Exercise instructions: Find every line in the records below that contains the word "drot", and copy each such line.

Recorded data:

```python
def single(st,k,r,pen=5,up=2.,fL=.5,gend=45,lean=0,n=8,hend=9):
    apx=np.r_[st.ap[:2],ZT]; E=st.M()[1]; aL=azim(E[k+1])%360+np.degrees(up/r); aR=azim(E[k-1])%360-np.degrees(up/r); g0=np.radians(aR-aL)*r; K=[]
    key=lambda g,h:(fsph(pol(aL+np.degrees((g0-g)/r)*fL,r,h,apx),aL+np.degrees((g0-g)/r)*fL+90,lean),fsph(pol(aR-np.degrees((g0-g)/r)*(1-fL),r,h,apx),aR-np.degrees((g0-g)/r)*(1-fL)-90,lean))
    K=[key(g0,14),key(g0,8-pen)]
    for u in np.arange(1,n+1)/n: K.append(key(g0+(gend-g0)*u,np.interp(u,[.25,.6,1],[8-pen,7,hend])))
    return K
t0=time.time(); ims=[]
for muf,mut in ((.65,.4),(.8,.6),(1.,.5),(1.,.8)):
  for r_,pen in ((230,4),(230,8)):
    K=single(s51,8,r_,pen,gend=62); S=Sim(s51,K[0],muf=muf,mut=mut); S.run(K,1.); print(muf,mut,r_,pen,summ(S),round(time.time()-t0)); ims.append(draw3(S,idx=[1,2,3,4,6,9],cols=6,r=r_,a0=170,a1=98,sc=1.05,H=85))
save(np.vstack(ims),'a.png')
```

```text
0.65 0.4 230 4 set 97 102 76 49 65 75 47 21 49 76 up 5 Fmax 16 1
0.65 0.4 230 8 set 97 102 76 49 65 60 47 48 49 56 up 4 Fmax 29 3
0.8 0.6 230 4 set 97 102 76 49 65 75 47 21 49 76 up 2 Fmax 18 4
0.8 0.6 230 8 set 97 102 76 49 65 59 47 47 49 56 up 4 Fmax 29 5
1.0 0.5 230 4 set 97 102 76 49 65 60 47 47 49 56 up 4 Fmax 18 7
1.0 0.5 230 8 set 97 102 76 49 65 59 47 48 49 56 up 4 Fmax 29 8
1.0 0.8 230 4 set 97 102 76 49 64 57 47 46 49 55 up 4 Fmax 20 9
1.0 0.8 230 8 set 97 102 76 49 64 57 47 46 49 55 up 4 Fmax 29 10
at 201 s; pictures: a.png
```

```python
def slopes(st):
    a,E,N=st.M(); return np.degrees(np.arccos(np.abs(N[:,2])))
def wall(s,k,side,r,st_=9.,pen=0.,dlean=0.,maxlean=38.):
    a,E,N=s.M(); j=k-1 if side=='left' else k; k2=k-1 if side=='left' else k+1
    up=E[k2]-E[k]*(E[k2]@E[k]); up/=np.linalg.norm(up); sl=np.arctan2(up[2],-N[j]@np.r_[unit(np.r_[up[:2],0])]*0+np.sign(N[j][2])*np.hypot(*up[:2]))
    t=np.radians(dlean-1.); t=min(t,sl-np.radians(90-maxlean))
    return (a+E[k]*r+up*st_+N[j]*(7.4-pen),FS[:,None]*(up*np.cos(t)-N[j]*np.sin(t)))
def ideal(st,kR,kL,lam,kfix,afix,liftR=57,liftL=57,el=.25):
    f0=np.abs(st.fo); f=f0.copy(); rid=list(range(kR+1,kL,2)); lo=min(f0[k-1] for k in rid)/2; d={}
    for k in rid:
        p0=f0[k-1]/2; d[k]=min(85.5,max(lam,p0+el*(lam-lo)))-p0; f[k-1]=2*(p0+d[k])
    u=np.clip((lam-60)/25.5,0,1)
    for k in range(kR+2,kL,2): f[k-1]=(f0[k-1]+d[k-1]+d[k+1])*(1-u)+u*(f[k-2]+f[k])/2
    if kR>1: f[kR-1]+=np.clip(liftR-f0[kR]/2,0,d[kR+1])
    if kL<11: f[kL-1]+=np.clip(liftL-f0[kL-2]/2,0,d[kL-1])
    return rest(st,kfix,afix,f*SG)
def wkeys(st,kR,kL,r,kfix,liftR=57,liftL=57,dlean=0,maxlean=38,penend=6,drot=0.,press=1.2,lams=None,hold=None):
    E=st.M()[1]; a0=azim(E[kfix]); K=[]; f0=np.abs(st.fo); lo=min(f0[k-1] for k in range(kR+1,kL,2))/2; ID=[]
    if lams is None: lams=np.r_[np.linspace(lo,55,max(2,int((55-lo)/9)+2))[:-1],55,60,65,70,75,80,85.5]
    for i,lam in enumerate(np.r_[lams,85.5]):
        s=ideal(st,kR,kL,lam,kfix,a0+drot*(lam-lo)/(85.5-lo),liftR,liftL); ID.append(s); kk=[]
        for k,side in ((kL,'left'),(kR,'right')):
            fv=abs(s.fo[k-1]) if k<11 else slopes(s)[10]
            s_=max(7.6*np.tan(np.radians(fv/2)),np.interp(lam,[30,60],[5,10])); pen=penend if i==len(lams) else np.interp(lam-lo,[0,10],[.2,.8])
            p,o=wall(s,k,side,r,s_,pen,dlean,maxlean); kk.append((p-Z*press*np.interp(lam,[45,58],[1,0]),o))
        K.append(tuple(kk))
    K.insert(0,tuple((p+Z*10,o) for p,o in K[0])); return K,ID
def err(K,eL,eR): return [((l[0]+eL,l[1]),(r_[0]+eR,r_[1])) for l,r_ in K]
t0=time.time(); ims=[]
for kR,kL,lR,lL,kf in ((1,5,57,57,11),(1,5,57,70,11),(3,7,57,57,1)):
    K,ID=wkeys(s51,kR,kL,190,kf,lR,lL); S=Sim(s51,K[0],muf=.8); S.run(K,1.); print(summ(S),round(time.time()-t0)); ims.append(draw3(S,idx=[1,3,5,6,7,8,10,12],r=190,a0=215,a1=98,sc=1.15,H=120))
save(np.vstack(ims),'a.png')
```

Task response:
def wkeys(st,kR,kL,r,kfix,liftR=57,liftL=57,dlean=0,maxlean=38,penend=6,drot=0.,press=1.2,lams=None,hold=None):
        s=ideal(st,kR,kL,lam,kfix,a0+drot*(lam-lo)/(85.5-lo),liftR,liftL); ID.append(s); kk=[]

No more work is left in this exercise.